What to Do When You Don’t Get Along With Your Roommate

What to Do When You Don't Get Along With Your Roommate - Roommate Problems and Solutions - Roommates

Whether you choose them or not, sometimes your roommates are the worst. Or, sometimes they’re not the worst, but you two just don’t mesh and can’t find common ground. It’s more common than you think, and it’s not the end of the world. There are so many things to worry about in college, and your living situation plays such a big role in your happiness. So if you and your roommate don’t get along and you’ve got a lot of roommate problems, read on to see if we can solve them.

1. Nip it in the Bud

As soon as an issue comes up, approach it with grace. It’s better to bring up an issue or conflict sooner, rather than later. The more you wait, the more tensions can build and the longer the issue will go on. While this won’t always fix the problem, it’s certainly more productive. Plus, when you eventually approach the RA, he or she will absolutely ask if you’ve tried to solve the problem one on one.

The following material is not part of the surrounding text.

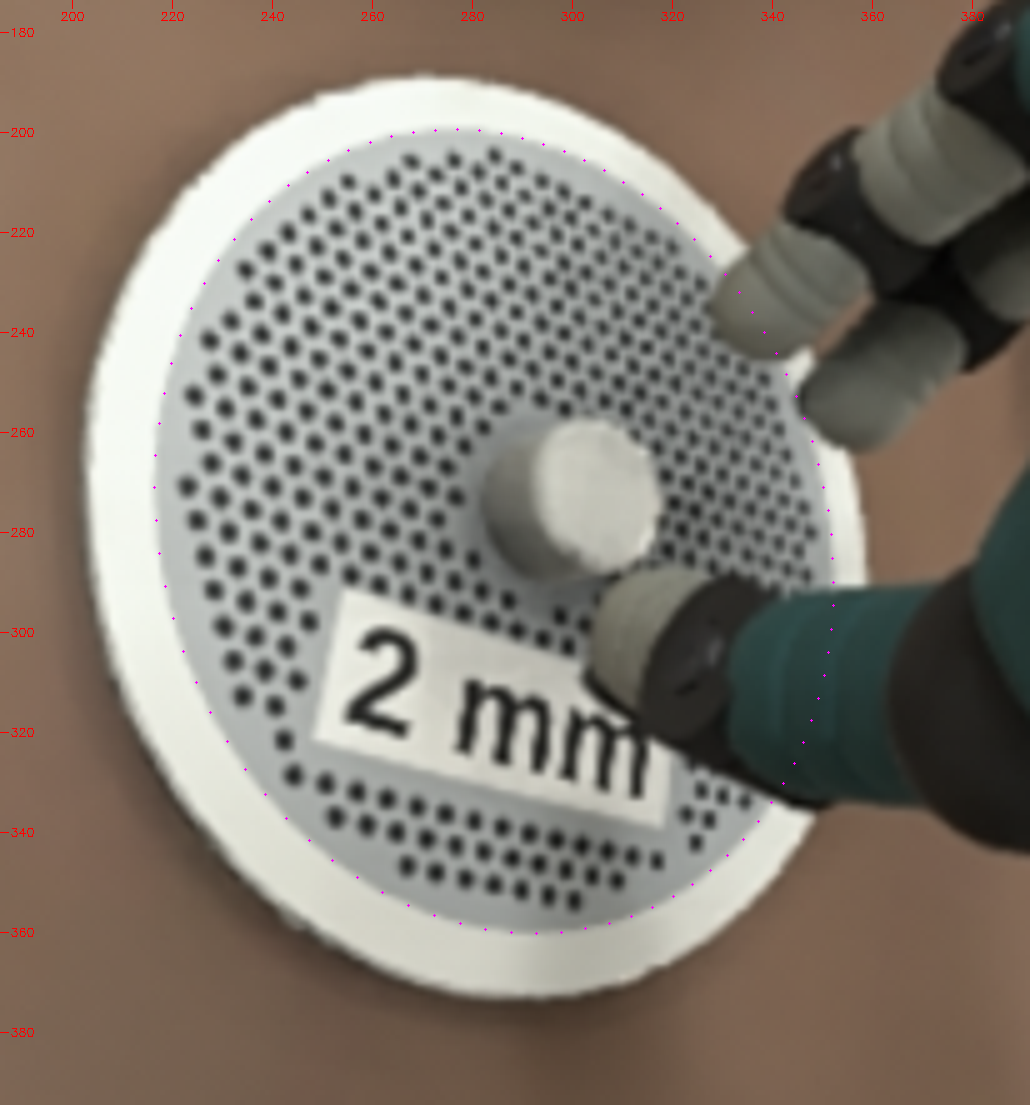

My guide 5 Common Roommate Problems & Solutions could be incredibly helpful in this case. Overall, make sure you approach the issue in a double ownership way. Avoid accusations and taking no responsibility. Instead of “We need to talk. What’s your problem with me?” or “You’re really difficult to live with!” try “Can we talk? I feel like we haven’t been on the same page.”

2. Speak One on One

As I mentioned, bring up the issue as soon as it arises. And, have a one on one conversation. Bringing someone else into the room can cause tensions and feel like an attack. Plus, bringing the RA as soon as a problem arises can come across as inconsiderate. Give you and your roommate a chance to work it out on your own. Since you share a room together, it shouldn’t be tough to have time alone.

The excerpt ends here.